In fact, Narendra Modi is the first political leader of some consequence who has built up an aura around himself by rough-talking. His handlers have crafted a macho image for him, which now critically hinges on his perceived ready and uninhibited willingness to bad-mouth anyone; he has been projected as having the ability to “take on” anyone, and that he is unafraid of any holy cow. Mr. Modi is loud and immodest in self-praise and self-promotion; unrestrained in his nasty comments about Sonia Gandhi, Rahul Gandhi and Manmohan Singh. He tickles our baser instincts, makes us feel good in our small-mindedness. So invidious a toll has the Modi-type aggression taken on our collective sensibilities that a gentle, soft-spoken Manmohan Singh is dismissed in middle class conversations as a namby-pamby.

New media

That aggression has been exponentially facilitated by the new media. The electronic news channels have done their own bit in promoting this itch to be boorish. The shouting and bad manners that passes for “discussion” and “debate” on television has bred a culture of low tolerance and baser prejudices. The middle classes who otherwise take pride in their refinement in taste and cultural immersions find themselves addicted to the display of bad manners, hectoring and scolding night after night. It was this T20 culture that provided the perfect background for the India Against Corruption “movement.”

Carnivals of accusation

Anna and his gang mesmerised us with their own version of loudmouthed righteous denunciation. They staged vastly entertaining carnivals of accusation, where a handful of honest deshbhakts gave the appearance of taking on a whole legion of the corrupt and venal. For a while it seemed that name calling had become our national pastime. But they lost the plot when Arvind Kejriwal and Prashant Bhushan went overboard and accused even Prime Minister Manmohan Singh of being corrupt. Anna’s so-called team melted away when the corporate sponsors tightened the purse-strings, and its warriors got entangled in their internal acrimonious contradictions. But the nation — particularly the middle classes — have got addicted to the daily dose of name calling. It is this addiction that periodically goads Kejriwal & Co. to make a nuisance of itself outside this or that VIP’s residence, hoping that the Delhi Police will get provoked into acting ham-handedly.

Violence in our daily political discourse is bound to breed violent proclivities in political society. The very fact that anchors can no longer talk softly in front of television cameras prompts everyone else to raise their voices and shout down others with unreasonableness, anger and acrimony.

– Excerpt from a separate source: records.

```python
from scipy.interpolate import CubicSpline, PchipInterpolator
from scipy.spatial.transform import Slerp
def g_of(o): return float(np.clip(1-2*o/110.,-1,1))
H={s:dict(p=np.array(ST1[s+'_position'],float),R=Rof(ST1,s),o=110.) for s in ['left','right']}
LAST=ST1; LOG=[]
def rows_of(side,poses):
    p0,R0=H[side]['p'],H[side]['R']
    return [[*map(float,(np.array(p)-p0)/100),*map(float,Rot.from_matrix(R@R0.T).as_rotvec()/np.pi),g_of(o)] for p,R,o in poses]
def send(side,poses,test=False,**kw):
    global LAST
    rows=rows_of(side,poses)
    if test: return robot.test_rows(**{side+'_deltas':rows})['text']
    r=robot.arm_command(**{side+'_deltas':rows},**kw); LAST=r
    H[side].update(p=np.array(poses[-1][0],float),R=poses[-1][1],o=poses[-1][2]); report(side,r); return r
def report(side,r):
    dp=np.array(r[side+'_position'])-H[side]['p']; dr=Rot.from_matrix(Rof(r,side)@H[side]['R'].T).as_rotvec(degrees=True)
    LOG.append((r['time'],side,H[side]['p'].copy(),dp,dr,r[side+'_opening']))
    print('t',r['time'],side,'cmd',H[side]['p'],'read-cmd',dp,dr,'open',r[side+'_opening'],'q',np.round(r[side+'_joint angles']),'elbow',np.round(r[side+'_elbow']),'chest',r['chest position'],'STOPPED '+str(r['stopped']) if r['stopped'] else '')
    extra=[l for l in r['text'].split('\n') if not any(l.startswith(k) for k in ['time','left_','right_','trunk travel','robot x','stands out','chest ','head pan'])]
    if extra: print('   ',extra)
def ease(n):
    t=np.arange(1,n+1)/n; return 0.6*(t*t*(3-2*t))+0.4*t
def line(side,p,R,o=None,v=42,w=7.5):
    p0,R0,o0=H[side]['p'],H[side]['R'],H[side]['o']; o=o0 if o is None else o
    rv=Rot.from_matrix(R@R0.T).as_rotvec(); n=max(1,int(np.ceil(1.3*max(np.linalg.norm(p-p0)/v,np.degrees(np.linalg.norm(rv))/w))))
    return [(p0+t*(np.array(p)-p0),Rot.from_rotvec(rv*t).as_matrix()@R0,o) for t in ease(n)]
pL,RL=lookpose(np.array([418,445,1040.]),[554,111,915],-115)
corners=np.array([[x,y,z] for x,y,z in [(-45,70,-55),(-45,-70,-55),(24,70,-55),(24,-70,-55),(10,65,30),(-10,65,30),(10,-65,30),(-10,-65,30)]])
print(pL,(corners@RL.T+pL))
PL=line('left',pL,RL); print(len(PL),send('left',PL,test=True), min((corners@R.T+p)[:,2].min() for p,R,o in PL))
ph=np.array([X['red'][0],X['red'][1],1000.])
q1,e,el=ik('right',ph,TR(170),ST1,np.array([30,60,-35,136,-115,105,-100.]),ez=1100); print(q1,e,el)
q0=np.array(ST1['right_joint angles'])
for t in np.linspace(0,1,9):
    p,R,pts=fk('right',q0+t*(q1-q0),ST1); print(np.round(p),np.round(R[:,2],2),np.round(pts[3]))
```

Political rivals are increasingly finding it difficult to communicate across lines of hardening polarisation. Political parties first find themselves having to field a few Rottweilers on the nightly name-calling contests, and then get trapped in the studio-generated bad vibes and bad blood. A take-no-prisoners attitude has come to dominate even routine political exchanges.

This approach to public life has distracted political parties from their basic mandate: to initiate their cadres into ideas and ideology, and then empower them to take the case to the citizens at large. Today, leaders in the public sphere get defined not by their ideas but by their antics. Their T20 orientation does not equip political leaders for the time-consuming, painstaking, unglamorous chores of governance. The polity is losing its capacity to serve both society and the state.

(Harish Khare is a senior journalist and public commentator.)